Even if disks have the same size (as you stated), and are formatted in the same way (e.g both NTFS, which you do not mention) the "Allocation unit size" (Bytes Per Cluster) might differ, depending on the formatting settings.
Files always occupy an integer amount of Clusters.
If you have a Cluster-size of e.g. 64k, even files of just a few bytes will occupy a (full) cluster, so as per the example 64k. If your HDD has a smaller cluster-size than your SSD, the same files will occupy more space on your SSD than on your HDD, particularly if you have a lot of small files.
In Windows you can check your Cluster-size of an NTFS drive (amongst others) by opening a Command prompt window ("cmd") and entering "fsutil fsinfo ntfsinfo D:"+enter (change the drive letter, here "D", according to need).
Posts: 2
Joined: 29 Aug 2018

Elena

Thank you so much, PIerry!
I'll check it immediately.
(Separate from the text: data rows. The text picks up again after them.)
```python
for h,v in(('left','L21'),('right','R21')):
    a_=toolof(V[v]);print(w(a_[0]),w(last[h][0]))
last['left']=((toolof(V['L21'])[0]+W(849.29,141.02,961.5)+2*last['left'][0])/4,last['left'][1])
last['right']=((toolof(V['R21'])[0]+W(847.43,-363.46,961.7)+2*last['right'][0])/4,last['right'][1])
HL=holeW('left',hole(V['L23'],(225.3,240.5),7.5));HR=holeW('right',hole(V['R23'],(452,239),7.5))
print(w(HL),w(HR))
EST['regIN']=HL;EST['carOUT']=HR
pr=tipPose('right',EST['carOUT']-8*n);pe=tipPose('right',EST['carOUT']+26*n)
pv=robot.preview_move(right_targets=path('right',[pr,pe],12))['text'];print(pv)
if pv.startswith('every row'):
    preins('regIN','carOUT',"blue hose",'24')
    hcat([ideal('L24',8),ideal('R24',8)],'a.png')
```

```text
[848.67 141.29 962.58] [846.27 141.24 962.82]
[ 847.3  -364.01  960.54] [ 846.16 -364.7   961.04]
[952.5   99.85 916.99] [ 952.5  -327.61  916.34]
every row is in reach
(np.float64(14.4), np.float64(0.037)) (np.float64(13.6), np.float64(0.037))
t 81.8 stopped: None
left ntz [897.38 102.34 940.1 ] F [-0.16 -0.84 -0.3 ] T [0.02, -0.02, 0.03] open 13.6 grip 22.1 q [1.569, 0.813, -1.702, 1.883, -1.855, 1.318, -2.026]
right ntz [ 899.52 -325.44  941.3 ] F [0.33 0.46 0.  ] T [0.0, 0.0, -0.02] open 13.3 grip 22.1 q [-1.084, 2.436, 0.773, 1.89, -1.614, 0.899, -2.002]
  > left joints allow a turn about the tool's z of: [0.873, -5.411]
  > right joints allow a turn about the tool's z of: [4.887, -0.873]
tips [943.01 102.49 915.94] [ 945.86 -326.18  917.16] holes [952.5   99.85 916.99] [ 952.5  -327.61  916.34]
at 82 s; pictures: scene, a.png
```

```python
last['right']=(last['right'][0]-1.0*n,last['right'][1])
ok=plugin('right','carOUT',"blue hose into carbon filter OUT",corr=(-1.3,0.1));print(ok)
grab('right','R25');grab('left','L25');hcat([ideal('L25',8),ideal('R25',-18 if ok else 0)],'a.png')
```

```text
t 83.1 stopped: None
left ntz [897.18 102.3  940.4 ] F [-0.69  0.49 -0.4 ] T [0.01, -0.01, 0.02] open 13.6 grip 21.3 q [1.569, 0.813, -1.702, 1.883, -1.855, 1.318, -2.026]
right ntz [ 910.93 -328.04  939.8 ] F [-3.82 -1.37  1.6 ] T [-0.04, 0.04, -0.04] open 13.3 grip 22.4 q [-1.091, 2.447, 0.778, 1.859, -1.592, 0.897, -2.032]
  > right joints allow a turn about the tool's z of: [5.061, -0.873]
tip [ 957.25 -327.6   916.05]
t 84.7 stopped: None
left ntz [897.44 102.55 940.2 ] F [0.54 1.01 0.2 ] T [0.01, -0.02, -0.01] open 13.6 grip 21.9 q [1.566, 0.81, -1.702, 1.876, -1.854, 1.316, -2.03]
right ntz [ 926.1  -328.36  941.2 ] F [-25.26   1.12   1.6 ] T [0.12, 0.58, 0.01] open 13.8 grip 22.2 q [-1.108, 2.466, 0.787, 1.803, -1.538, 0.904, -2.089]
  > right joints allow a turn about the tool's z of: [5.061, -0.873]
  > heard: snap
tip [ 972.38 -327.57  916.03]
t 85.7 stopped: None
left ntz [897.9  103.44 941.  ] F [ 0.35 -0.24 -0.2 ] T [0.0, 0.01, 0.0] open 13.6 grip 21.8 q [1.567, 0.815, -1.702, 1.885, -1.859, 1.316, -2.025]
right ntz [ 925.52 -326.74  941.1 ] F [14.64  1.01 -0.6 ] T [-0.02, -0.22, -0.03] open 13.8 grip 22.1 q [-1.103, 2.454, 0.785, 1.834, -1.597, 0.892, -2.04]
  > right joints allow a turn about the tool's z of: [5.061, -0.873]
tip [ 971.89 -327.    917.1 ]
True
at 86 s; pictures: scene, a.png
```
Right now I'm remembering that the HDD is certainly NTFS formatted, but the SSD might be ExFAT...!!! Ehm, I'll check it. Argh...night working is never a good idea!
Thanks again.
Posts: 5
Joined: 1 Aug 2018

Harm

Hi there,

My server has 6,5 Tb free space and is ntfs format also my 2 disks 1,8 Tb are ntfs. all 3 disks got a cluster size of 4096
The server raid disk is empty, so i made a batch file, the first time no problem everything fits, now i want to re-sync and the program is telling me the server is full, there should be enough space on the server ?.
So i thought i start over and delete everything from the server, but wile I'm deleting, i get the announcement " can't delete the file be course the name of the file is to long, so after deleting step by step directories i find the file ( who should be to long ) but noting wrong with the length of the name, there are files who has longer names and those i can delete.

HELP

i use the freeware program be course i don't have a credit cart, as soon as there is a ideal payment option i will donate no problem.

Greetings,
Harm Hoekstra
Posts: 10
Joined: 24 Sep 2018

Paul

PIerry,

Great answer, one that I would never have thought of or about.

I found a useful reference:
https://support.microsoft.com/en-us/help/140365/default-cluster-size-for-ntfs-fat-and-exfat

It would appear that, for the 1TB drives (HDD NTFS vs SSD exFAT), the cluster sizes are radically different (4 KB vs 128 KB).

I was just about ready to buy a 1 TB SSD to transfer files off my very old 1 TB HDD. Will rethink this very carefully, now.